Celine listened for Wilmer’s answer with special interest. In addition to being in charge of instrumentation, she was also the expedition’s physician. The medical supplies and equipment were adequate for “normal” emergencies, but a supernova didn’t qualify.

“Safe?” Wilmer blinked his eyes and rubbed his stubbly beard as though such a question had never occurred to him. Celine’s guess was that it hadn’t. He was a super scientist and a sweetheart, but sometimes he seemed on a different wavelength from normal people.

“I dunno,” he said after a moment. “But I can work it out easy enough. The bigger star of Alpha Centauri is pretty much a look-alike for our sun, same spectral type but a little bit brighter. It’s about one and a third parsecs away, so that’s about two hundred seventy thousand times as far as the sun is from Earth. If it becomes a hundred billion times as bright as usual, it will look a hundred billion divided by two hundred seventy thousand squared as bright as the sun. So there you are.”

He paused, as though that was the end of the story. “Translation, Jenny,” said Zoe. “Do the calculation, would you, for people like me. How bright will it be?”

“One hundred billion divided by two hundred seventy thousand squared is one point thirty-seven.” Jenny Kopal was in charge of computers, and the common view was that she had a personal one inside her head. Celine found it easier to ask the dark-haired Hungarian for the answer to calculations rather than keying it in herself.

“That’s bright,” Reza said. He giggled. “Sell Sunscreen 100, you’ll make your fortune.”
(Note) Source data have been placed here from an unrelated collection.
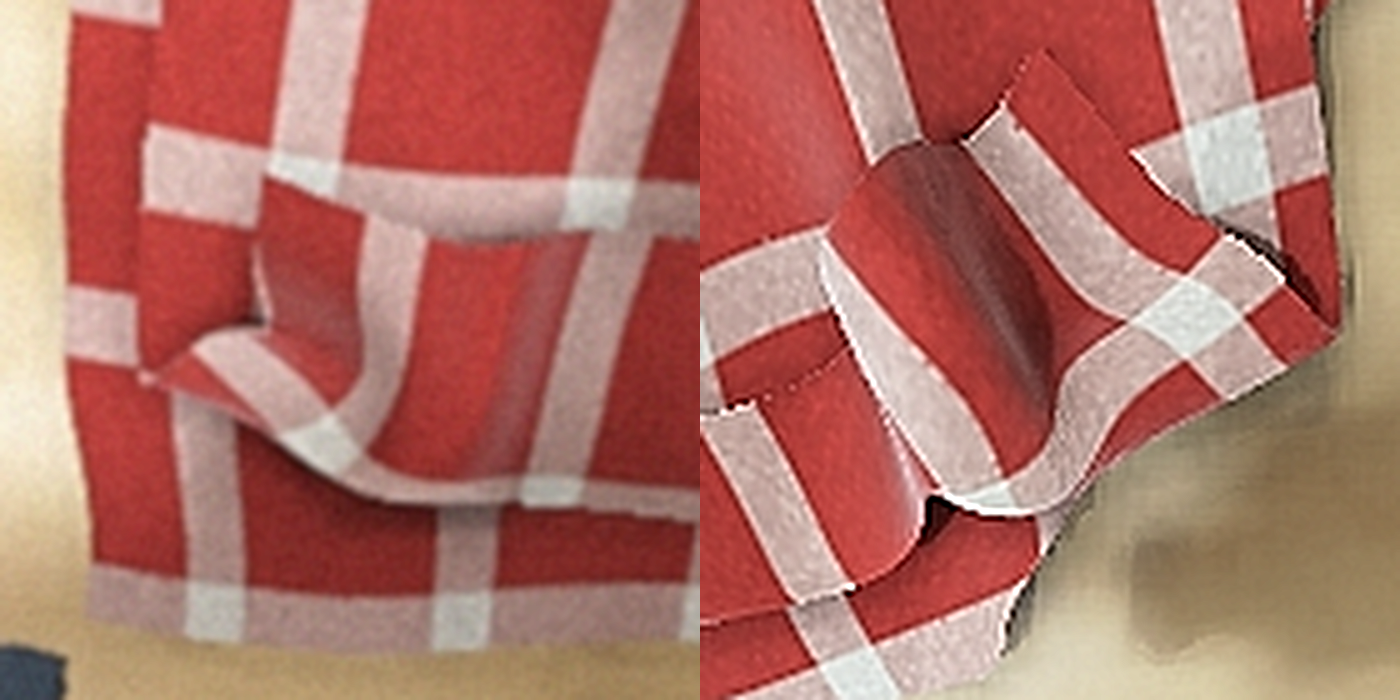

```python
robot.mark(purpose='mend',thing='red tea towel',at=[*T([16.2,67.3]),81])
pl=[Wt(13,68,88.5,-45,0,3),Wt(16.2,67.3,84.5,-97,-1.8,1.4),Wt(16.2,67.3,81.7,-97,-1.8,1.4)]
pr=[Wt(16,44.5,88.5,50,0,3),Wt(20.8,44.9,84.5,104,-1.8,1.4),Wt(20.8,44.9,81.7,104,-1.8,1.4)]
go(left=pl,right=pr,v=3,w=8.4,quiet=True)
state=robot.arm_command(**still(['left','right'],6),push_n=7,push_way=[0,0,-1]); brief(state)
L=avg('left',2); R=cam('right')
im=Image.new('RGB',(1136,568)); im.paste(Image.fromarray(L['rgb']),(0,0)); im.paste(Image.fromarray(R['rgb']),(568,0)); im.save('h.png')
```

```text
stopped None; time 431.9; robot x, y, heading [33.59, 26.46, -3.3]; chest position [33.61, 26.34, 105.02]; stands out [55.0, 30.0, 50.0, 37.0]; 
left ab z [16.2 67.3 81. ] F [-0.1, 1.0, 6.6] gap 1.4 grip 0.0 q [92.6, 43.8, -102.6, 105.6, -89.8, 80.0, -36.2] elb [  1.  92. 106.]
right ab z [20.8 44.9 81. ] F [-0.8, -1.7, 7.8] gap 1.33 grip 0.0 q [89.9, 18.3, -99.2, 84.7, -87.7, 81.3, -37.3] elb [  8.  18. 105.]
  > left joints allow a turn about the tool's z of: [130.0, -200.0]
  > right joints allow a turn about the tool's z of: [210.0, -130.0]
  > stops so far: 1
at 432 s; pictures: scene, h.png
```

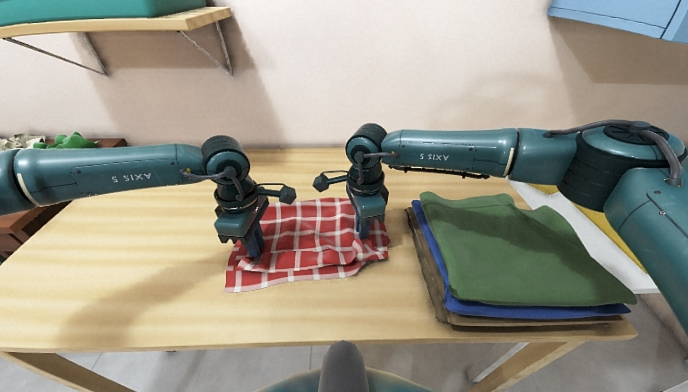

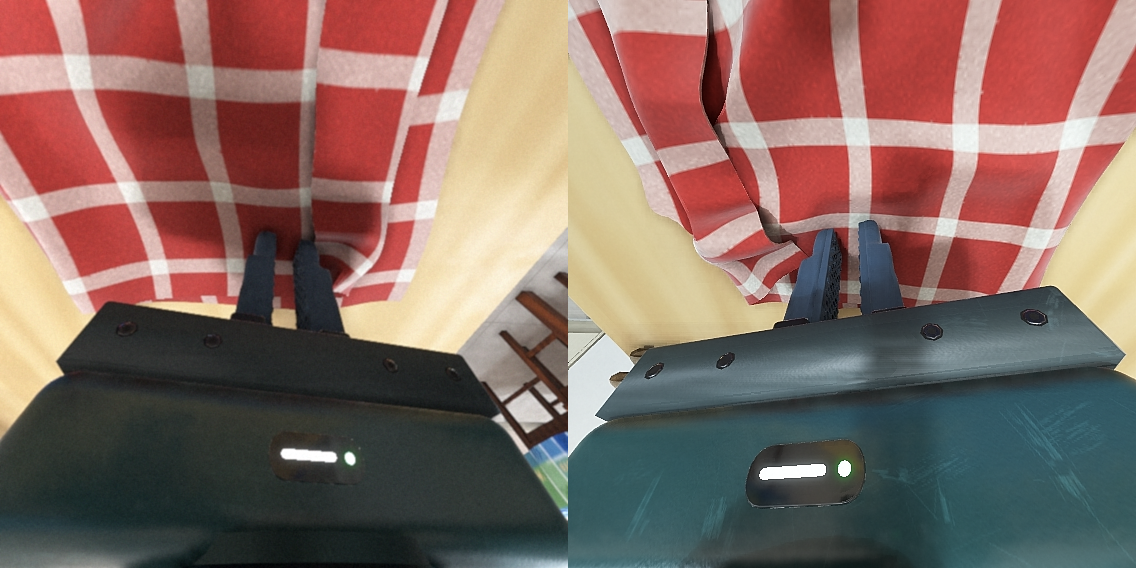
“Well, that could be off a factor of two, one way or the other,” Wilmer added. “But Reza’s right, Alpha Centauri as seen from Earth will be bright, maybe as bright as the sun. Of course, that’s only for a month or two, then it goes dim again.”

Except for Wilmer, the group in front of Celine moved in concert, edging away from the chamber window.

“Are we in danger?” Zoe asked.

Wilmer shrugged. He had the long limbs and wide shoulders of an outdoorsman. That, combined with his Australian accent, had Celine in the first months of their acquaintance expecting him to talk about wombats and wallabies rather than quantum field theories. “I don’t see why,” he said at last. “We can handle solar radiation. We have the inner shielded area in Section One, in case of big solar flares.” He looked thoughtful. “Course, when the gas shell of the supernova expands, a big slug of gamma rays will break out. We have no idea which direction they’ll emerge. But we have enough shielding to handle that, too. The big problem is going to be the high-energy particle flux. That will carry a lot more energy than the visible light or the gamma rays. It’ll be an absolute killer.”

Zoe came bolt upright. “And you say we’re not in danger!”

“We’re not. The light and gammas travel at light speed, but the particles are much slower — five to ten percent of light speed. It will take them fifty years to get here.”

The group relaxed again.

“Fifty years,” Zoe said. “I don’t care about fifty years. I was worried about fifty minutes or fifty hours.”